Monday, 11 June 2012

The Moment



In the end it was a C-section. So we had to be at the hospital for at least five days for recovery, but it ended up being six because of the issues we had with breastfeeding. I, like many other women, wanted to give it my all in the breastfeeding department for many of the positive reasons out there. Being that most members of my immediate family and circle of friends (yes, this is sad) were very uncomfortable with the idea of breastfeeding, this determination of mine was very isolated. So my mission to breast feed and recover was a difficult journey and one that I want to share with you.

This is how I spent those six days after Lo was born:
• Grabbing my nipples.
• Squeezing my nipples and my son’s head simultaneously.
• Almost strangling my little one.
• Almost dropping my little one. Many times.
• Holding my arms at a 90 degree angle for hours.
• Attending numerous breastfeeding clinics.
• Trying out all the crazy external contraptions meant to assist in breastfeeding.
• Throwing the contraptions across the room.
• Milking...literally, with the support of a machine. (Disgusting!)
• Being naked from the waist up for most of the day.
• Yelling at the nurses to stop giving me conflicting advice.
• Giving nasty glares to a very inexperienced nurse who kept asking me, “Are you afraid to
go home?”
• Drinking a crap load of water, or any fluids (while dying for a glass of wine).
• Barely eating, because hospital food is sooo terrible.
• Barely sleeping, because we opted out of the private room. (Next time we will pay the
extra!)
• Sleeping in a very short hospital bed, with my partner stuck sleeping in a chair.
• Sitting or lying in a number of positions in the hopes of finding a comfortable one.
• Being unable to walk for at least four of those days.
• Popping very weak pills for pain.
• Fighting with my partner — in front of my parents (we were all crying by the end).
• Actually telling my partner, “You don’t have nipples so you don’t know what you’re
talking about” when he attempted to give me advice.
• Contemplating why the hell we started this whole thing in the first place.
• Thanking my sister and wondering what I would have done if she had not been there.
• Crying — both happy and sad.
• Feeling disappointed that I did not get to hold my baby on my chest after the birth.
• Feeling proud of myself.
• Feeling proud of my partner for not falling to the ground when he saw my opened belly.
• Wondering who my little boy will be.

Within the chaos and blur there was a moment of clarity and peace that gave me the courage
and confidence to realize that everything would eventually be okay. It was the morning of our
last day at the hospital. I was exhausted, I had still not mastered breastfeeding, Lo was still
losing weight, the nurses were as confusing as ever, the lactation consultant was away, and I was scared to go home (that nurse was right).

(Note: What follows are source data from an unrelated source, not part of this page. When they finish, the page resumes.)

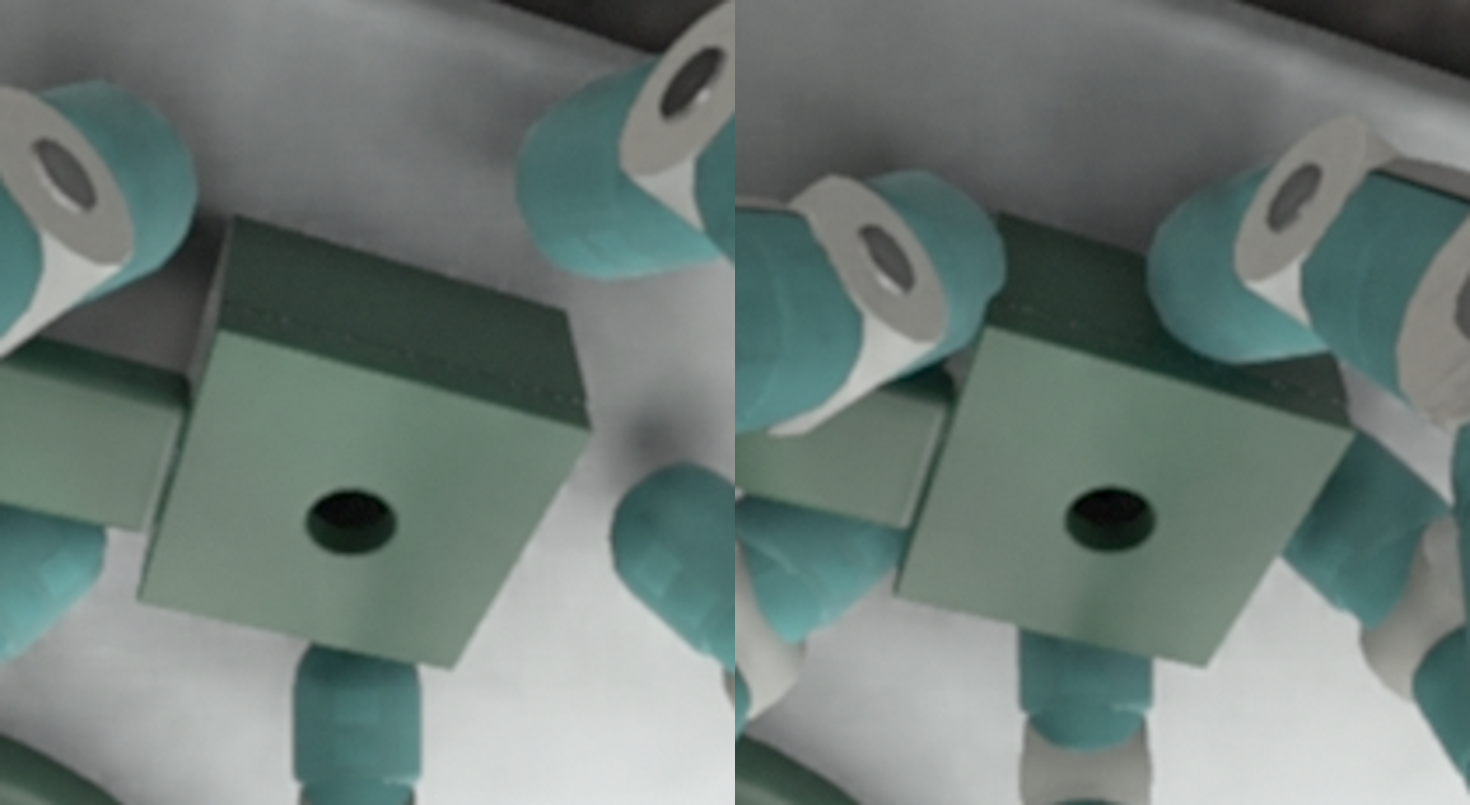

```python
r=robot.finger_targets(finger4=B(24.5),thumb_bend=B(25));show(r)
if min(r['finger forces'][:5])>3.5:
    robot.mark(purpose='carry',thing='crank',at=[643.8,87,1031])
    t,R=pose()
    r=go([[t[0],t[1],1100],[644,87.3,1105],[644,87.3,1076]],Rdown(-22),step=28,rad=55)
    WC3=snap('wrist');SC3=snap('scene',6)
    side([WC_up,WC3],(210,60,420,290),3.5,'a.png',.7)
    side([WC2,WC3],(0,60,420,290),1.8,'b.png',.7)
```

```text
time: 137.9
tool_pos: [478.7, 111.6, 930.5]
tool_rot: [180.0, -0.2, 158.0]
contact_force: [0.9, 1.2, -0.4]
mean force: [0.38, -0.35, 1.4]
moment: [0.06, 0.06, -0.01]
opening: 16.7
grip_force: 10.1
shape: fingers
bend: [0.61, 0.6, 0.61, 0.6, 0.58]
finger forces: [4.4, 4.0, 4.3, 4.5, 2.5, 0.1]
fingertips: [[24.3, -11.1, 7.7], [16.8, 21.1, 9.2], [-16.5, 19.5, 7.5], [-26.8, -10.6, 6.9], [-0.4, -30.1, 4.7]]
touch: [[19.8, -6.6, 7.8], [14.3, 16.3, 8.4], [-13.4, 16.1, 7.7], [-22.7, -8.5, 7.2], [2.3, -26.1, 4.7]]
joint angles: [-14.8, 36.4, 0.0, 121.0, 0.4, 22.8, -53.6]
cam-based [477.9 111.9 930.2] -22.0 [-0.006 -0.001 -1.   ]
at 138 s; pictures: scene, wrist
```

It was about five in the morning, my partner had passed out in the chair beside the bed, and
a nurse came in and encouraged me to lay Lo on my chest so he could sleep and I could
lie down and rest. (Finally some good advice.) As I lay there all cozy with my new family, I
experienced this overwhelming feeling of calm. I looked out the window and noticed the sun
peeking between the buildings. An angelic stream of light shone through, and in that moment I had a feeling that everything was going to be okay: I will make it through, and we as a family will be okay.

And then we slept for five blissful hours.